Computerizing the ED was one component of the improvement effort. In a complete overhaul, Lakeland adopted a new EHR system, began using computerized provider order entry for all its orders, installed a new wireless network, invested in mobile devices and implemented barcoding for positive patient identification. They also engineered a standardized workflow using simulation and modeling techniques to achieve the most efficient patient flow.

“We are now seeing 20,000 more patients per year using the same physical space, configured differently, and the same staff, working differently,” Ford says. Ambulances are no longer waiting to drop off patients, LWOT rate has fallen to less than 0.5 percent, 50 percent of patients arriving for primary care services are moved to a hospital-based primary care setting and 80 percent of patients are seen and either discharged or admitted in less than three hours after their arrival.
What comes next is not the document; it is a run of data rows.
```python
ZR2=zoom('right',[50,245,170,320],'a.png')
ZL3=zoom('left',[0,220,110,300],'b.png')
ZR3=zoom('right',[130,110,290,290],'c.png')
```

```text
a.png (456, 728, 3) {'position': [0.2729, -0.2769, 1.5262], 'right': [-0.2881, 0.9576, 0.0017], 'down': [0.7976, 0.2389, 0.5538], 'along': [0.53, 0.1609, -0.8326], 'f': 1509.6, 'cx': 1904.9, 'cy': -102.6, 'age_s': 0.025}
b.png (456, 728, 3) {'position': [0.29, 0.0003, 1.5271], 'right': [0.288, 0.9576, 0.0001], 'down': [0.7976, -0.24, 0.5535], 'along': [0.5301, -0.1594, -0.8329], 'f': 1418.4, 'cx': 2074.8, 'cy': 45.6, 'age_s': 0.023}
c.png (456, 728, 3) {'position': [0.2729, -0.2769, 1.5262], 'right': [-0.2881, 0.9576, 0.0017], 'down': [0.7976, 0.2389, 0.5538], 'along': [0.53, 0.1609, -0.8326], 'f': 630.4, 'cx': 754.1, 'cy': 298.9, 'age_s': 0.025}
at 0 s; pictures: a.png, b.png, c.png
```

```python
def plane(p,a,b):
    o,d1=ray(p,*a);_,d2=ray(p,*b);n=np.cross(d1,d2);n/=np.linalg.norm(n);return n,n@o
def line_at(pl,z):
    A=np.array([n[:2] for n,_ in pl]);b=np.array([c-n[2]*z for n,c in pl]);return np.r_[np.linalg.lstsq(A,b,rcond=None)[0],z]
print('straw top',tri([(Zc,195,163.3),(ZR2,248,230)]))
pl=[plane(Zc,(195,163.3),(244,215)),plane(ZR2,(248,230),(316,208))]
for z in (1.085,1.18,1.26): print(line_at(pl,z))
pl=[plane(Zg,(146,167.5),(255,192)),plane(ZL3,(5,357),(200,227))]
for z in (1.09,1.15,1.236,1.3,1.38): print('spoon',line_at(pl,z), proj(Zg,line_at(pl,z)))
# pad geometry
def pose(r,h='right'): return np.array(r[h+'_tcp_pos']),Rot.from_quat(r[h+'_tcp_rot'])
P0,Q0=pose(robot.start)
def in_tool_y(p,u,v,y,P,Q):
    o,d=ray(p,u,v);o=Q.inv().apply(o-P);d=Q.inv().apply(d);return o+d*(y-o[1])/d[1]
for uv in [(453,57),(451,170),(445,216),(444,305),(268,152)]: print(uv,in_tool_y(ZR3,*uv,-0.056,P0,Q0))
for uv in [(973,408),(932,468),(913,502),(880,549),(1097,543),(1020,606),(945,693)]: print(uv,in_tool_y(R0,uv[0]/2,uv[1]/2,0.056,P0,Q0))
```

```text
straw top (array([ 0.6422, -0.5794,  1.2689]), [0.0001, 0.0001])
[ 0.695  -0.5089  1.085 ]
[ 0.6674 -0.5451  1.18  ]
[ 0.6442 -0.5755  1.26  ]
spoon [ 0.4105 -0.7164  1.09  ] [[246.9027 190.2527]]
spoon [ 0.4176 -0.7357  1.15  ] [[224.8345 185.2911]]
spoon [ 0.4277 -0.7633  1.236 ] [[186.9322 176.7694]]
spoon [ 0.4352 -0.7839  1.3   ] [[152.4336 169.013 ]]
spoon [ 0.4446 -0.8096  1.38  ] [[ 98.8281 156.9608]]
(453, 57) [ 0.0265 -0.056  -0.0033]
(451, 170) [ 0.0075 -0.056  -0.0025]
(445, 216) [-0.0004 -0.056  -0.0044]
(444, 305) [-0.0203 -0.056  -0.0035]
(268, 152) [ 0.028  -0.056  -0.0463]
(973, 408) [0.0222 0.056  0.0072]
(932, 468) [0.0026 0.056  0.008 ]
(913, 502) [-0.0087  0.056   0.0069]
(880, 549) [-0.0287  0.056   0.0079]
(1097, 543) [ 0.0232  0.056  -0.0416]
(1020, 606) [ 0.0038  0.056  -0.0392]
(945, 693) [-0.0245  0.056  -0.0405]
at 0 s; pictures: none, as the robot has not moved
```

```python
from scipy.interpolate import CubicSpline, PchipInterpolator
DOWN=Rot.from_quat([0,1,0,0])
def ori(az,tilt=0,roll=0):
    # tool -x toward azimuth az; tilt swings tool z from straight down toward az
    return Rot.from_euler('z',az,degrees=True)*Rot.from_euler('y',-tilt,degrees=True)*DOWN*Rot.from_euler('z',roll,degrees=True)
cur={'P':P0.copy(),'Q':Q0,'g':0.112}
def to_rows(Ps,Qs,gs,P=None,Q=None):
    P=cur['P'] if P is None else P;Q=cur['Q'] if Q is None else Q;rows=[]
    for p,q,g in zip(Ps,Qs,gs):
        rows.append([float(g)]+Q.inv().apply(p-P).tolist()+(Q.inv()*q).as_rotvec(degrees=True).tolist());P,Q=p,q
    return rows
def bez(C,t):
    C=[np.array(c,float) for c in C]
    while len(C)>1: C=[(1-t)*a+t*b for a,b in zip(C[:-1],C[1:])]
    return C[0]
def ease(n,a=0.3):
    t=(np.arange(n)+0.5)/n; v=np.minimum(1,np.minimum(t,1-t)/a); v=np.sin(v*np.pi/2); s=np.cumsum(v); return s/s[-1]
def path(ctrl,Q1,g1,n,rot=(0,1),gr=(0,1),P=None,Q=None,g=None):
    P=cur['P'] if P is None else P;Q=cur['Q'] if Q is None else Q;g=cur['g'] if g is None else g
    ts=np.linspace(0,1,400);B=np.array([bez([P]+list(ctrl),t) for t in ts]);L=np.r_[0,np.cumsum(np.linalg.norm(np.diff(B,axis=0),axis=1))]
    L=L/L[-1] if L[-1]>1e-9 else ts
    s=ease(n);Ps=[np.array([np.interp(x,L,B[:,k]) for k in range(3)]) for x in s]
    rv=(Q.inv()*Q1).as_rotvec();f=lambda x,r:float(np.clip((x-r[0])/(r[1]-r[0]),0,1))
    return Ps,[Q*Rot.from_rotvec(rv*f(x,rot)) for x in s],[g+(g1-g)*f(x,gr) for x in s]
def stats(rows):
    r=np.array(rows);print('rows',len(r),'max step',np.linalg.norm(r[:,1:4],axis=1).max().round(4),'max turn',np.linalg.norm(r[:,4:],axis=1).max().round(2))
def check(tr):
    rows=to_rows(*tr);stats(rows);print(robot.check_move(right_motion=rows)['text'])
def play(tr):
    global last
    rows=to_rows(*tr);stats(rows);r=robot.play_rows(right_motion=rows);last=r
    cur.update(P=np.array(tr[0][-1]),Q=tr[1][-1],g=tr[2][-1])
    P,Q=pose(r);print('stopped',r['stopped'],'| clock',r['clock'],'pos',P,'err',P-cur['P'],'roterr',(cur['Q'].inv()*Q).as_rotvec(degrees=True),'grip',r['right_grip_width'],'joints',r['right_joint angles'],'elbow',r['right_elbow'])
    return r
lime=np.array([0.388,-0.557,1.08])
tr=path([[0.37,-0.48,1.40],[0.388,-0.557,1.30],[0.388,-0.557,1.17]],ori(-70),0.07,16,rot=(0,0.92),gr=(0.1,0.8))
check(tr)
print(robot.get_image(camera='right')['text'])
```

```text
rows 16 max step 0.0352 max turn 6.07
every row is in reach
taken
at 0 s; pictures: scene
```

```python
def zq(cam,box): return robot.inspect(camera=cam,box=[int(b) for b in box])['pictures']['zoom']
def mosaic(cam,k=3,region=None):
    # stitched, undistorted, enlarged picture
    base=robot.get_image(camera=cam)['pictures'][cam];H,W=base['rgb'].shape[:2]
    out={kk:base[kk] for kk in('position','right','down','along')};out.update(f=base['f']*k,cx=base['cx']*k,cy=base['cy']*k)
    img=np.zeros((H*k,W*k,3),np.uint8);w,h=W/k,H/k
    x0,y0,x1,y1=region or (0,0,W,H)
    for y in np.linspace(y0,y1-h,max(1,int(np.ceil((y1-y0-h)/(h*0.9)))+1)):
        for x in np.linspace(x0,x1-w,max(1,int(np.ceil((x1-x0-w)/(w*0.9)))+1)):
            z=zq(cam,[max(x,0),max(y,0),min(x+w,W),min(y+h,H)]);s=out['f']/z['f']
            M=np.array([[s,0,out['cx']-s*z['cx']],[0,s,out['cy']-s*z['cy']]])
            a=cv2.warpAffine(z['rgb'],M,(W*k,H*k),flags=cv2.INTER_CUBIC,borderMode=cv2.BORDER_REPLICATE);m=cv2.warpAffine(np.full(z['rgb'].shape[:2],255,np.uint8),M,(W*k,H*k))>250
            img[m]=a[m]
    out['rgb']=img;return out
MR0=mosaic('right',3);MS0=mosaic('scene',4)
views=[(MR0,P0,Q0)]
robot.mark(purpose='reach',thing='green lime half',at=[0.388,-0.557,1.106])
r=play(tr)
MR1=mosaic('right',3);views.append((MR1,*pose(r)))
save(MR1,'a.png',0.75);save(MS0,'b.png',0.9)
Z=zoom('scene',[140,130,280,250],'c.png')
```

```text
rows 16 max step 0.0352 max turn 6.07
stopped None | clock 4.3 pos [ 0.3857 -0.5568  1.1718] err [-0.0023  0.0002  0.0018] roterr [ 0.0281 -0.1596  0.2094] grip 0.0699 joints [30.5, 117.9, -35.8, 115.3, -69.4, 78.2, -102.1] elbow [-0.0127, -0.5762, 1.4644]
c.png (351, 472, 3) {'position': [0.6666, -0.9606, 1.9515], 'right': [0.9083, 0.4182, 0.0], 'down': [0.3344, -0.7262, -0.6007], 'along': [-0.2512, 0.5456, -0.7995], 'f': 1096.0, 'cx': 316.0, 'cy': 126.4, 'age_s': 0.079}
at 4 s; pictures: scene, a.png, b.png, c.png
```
The process requires robust data to track patients from the ED door to a healthcare professional, and from treatment and to discharge. It also requires all departments to immediately complete and document tasks. For instance, the radiology department immediately performs and reads all imaging tests and the support staff immediately cleans patient rooms upon discharge to ensure efficient flow.
While implementing the changes was costly and labor intensive, Ford believes a return on investment will be realized through fewer visits from patients coming for primary care services and improved outcomes.

Healthcare administrators who are wondering how to improve the efficiency of their EDs may want to look to other industries, such as manufacturing, which have used IT tools like barcoding and engineering principles to improve their processes for a long time and healthcare may benefit from following suit. That doesn’t mean clinical staff don’t have a say and achieving their buy-in can be the most difficult part of implementing change, according to Roche. “Engineers can’t make the change, but we can bring some tools to the table and help the clinical team improve.”